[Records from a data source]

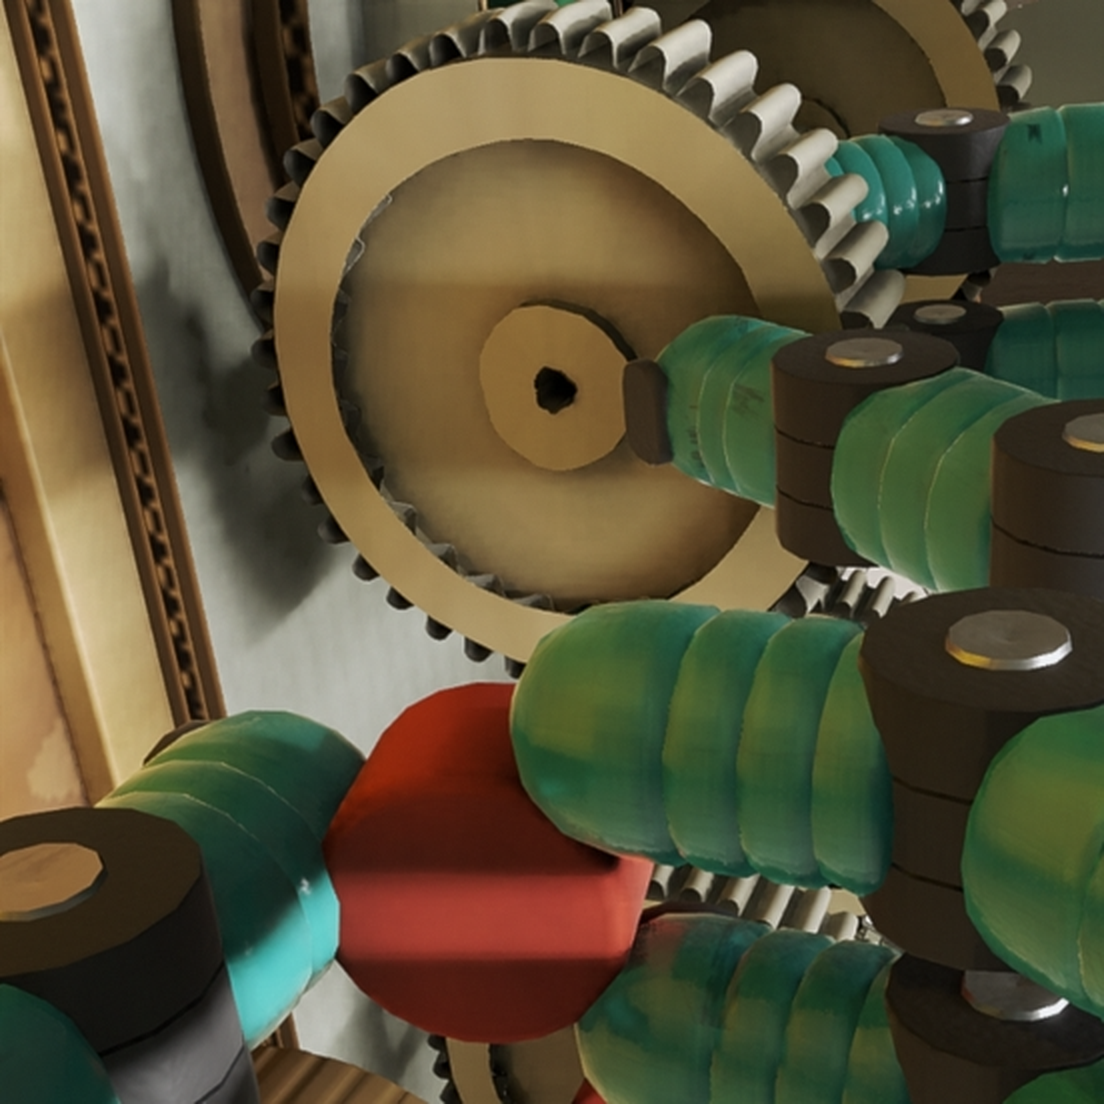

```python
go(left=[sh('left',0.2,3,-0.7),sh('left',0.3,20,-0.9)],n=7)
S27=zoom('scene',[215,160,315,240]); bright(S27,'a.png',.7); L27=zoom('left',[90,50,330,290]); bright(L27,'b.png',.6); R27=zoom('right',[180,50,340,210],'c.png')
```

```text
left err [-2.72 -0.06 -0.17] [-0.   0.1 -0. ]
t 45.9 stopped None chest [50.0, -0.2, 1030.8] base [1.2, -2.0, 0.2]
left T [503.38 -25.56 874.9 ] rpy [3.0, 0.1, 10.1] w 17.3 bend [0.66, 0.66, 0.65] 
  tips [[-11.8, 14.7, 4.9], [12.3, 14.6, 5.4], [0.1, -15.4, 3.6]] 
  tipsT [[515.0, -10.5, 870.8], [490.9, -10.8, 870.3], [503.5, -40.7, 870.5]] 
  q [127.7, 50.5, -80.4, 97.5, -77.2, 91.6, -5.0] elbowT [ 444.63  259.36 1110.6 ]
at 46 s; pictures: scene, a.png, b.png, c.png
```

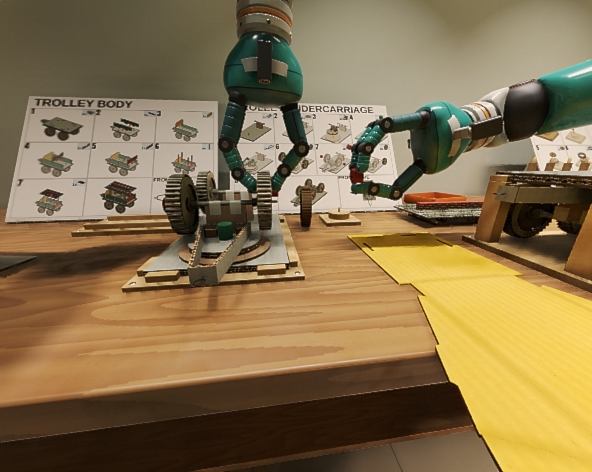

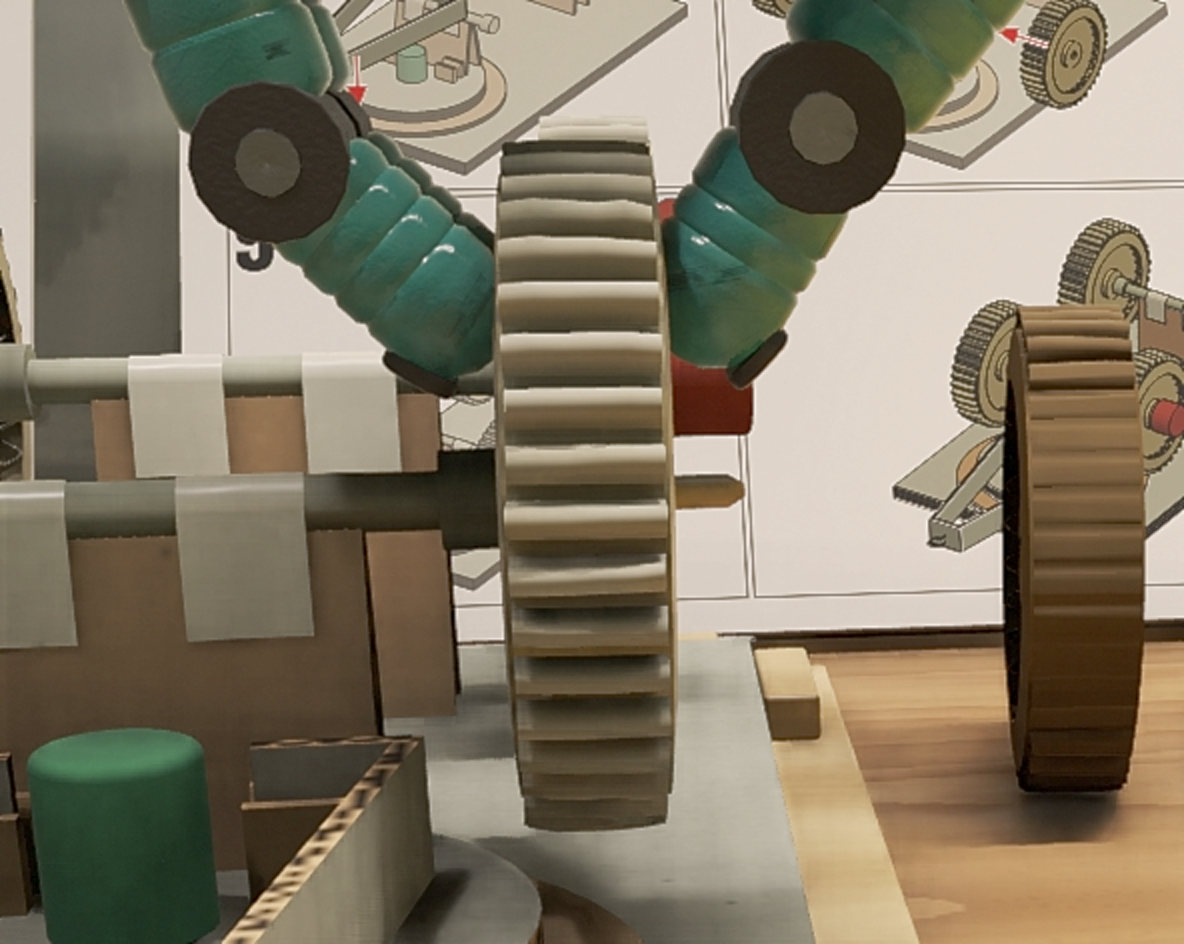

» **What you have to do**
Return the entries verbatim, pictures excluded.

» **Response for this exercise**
```python
go(left=[sh('left',0.2,3,-0.7),sh('left',0.3,20,-0.9)],n=7)
S27=zoom('scene',[215,160,315,240]); bright(S27,'a.png',.7); L27=zoom('left',[90,50,330,290]); bright(L27,'b.png',.6); R27=zoom('right',[180,50,340,210],'c.png')
```

```text
left err [-2.72 -0.06 -0.17] [-0.   0.1 -0. ]
t 45.9 stopped None chest [50.0, -0.2, 1030.8] base [1.2, -2.0, 0.2]
left T [503.38 -25.56 874.9 ] rpy [3.0, 0.1, 10.1] w 17.3 bend [0.66, 0.66, 0.65] 
  tips [[-11.8, 14.7, 4.9], [12.3, 14.6, 5.4], [0.1, -15.4, 3.6]] 
  tipsT [[515.0, -10.5, 870.8], [490.9, -10.8, 870.3], [503.5, -40.7, 870.5]] 
  q [127.7, 50.5, -80.4, 97.5, -77.2, 91.6, -5.0] elbowT [ 444.63  259.36 1110.6 ]
at 46 s; pictures: scene, a.png, b.png, c.png
```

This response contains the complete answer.